Optional 2-Phase Approach

Initial implementation followed an alternative path, where SR-IOV functionality has been implemented as a separate handler/cni. This sparked several design discussions, where community agreed, that multi-VIF handler is preferred over multi-handler approach. However if implementing multi-vif handler would prove to be lengthy and difficult we may go with a 2-phase approach. First phase: polish and merge initial implementation. Second phase: Implement multi-vif approach and convert sriov-handler to use it.

Alternatives

  • It is possible to implement SR-IOV functionality as a separate handler. In this scenario both handlers would listen to Pod events and would handle them separately. They would have to use different annotation keys inside the Pod object. The CNI would have to be able to handle both annotation keys.

  • Since this feature is only practical for bare metal we can implement it entirely on the CNI side. (i.e. CNI would request ports from neutron). However this would introduce an alternative control flow.

  • It is also possible to implement a separate CNI, that would use static configuration, compatible with neutrons, much like 5. This would eliminate the need to talk to neutron at all, but would put the burden of configuring multiple nodes network information on the deployer. This may be however desirable for some installations and may be considered as an option. At the same time in this scenario there would be little to no code shared between this CNI and regular kuryr-kubernetes. In this case it feels like the code will be more suited to a separate project, than kuryr-kubernetes.

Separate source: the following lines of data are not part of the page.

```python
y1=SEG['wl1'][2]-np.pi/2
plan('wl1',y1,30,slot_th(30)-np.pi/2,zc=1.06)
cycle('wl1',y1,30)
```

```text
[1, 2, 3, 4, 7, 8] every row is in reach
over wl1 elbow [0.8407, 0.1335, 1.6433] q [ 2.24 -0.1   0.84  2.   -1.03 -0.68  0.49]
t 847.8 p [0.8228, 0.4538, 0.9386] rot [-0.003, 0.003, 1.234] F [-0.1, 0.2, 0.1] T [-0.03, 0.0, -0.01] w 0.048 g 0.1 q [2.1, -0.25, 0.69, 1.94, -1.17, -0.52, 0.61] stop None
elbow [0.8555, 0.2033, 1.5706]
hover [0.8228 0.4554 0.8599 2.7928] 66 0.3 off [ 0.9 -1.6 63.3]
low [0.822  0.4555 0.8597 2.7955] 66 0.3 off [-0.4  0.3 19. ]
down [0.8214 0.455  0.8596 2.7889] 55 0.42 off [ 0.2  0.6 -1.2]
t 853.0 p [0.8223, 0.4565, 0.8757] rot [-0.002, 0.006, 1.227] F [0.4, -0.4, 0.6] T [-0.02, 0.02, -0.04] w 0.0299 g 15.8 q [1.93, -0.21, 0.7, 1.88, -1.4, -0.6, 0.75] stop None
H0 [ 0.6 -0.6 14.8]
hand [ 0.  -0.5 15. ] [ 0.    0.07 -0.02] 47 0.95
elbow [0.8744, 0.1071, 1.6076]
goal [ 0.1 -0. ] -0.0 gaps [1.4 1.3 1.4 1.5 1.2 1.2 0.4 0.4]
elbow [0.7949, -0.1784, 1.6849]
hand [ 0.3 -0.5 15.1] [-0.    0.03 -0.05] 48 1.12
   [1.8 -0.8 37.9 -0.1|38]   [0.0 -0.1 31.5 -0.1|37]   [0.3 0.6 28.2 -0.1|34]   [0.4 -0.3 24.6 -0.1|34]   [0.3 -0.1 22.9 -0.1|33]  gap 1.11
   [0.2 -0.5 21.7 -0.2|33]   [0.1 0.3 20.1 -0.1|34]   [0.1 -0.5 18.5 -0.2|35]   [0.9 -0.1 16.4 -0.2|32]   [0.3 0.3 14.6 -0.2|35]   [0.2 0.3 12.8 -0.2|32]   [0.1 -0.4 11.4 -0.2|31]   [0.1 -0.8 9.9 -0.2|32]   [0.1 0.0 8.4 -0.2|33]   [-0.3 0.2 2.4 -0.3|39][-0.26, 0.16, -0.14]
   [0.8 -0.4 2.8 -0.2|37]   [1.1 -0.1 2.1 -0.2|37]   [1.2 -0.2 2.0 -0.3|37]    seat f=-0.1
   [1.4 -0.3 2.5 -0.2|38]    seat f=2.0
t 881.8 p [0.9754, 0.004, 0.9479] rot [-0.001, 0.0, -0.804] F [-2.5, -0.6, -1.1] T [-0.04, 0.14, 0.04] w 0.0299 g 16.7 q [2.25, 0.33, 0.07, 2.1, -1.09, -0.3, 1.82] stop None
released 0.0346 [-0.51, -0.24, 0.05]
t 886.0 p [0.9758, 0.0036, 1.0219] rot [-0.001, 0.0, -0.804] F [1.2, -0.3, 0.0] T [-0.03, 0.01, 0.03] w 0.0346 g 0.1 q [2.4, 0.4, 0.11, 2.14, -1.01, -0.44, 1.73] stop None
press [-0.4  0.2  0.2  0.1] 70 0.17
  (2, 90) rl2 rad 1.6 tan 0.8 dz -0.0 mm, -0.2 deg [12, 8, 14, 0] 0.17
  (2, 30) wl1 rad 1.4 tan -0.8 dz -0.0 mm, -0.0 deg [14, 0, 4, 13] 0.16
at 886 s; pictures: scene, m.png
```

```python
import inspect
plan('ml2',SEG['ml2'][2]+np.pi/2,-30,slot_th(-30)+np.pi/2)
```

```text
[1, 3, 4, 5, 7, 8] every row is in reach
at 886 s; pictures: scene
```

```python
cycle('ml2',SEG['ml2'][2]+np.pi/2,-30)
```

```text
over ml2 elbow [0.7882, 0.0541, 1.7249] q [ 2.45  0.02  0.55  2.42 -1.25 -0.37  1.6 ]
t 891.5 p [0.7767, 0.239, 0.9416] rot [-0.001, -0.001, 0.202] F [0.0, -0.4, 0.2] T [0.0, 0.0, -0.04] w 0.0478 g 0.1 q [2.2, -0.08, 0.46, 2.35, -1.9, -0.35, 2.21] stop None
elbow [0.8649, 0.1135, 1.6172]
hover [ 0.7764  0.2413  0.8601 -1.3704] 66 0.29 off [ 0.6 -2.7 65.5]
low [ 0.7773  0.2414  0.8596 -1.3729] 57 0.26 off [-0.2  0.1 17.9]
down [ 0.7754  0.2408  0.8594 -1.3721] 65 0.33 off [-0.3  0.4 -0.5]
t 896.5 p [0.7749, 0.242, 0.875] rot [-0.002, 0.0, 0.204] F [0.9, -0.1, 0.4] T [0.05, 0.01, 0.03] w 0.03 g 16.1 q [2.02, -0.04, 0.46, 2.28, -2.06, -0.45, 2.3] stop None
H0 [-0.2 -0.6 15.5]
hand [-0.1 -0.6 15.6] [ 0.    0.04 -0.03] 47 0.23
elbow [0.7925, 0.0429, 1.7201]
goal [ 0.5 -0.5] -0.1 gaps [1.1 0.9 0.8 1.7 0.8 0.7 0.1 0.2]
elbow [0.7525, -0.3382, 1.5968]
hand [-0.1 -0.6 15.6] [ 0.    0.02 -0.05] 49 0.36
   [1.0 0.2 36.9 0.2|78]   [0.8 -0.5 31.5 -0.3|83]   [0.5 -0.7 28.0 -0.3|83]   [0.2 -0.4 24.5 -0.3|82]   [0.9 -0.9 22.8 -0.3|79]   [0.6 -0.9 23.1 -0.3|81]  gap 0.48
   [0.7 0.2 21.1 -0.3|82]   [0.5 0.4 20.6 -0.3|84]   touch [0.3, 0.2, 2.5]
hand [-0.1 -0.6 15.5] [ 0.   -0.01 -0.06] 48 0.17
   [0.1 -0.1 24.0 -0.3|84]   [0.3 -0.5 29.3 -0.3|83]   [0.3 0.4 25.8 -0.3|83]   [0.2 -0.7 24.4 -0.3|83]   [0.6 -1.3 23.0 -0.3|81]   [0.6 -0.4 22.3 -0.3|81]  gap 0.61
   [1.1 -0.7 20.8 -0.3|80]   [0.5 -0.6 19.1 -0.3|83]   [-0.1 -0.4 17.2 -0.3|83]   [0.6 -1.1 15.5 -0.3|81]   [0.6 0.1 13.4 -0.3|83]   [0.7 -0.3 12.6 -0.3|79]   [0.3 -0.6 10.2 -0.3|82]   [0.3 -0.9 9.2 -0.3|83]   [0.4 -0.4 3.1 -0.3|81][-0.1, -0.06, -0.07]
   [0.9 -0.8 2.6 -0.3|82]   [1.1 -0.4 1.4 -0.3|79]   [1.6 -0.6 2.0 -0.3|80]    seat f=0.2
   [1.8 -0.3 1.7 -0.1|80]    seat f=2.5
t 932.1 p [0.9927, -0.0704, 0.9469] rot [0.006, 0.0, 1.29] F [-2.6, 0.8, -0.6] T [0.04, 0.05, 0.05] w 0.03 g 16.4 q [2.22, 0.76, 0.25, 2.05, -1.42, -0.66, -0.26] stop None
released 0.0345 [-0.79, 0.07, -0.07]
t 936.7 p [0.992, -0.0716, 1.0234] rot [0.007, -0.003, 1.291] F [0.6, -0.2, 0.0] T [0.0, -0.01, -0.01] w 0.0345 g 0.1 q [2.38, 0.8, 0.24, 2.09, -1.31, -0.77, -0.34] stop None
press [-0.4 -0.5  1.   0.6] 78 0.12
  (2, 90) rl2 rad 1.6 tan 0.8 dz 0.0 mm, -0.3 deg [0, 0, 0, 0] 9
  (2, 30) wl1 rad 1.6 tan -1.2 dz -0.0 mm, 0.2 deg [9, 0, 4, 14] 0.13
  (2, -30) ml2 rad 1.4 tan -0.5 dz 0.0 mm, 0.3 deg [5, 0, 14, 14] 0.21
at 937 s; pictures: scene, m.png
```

  • As an alternative we may implement a separate kuryr-sriov-cni, that would only handle SR-IOV requests. This will allow a more granular approach and would decouple SR-IOV functionality from the main code. Implementing a kuryr-sriov-cni would mean, however, that operators would need to pick one of the implementations (kuryr-cni vs kuryr-sriov-cni) or use something like multus-cni 6 or CNI-Genie 7 to allow them work together.

Assignee(s)

Primary assignee: Zaitsev Kirill

Work Items

  • Implement Multi-VIF handler/CNI

  • Implement SR-IOV capabilities

  • Implement CNI SR-IOV handler

  • Active state monitoring for kuryr-sriov direct ports

  • Document deployment procedure for kuryr-sriov support

Possible Further Work

  • It may be desirable to be able to request specific ports from neutron subnet in the Pod Spec. This functionality may be extended to normal VIFs, beyond SR-IOV handler.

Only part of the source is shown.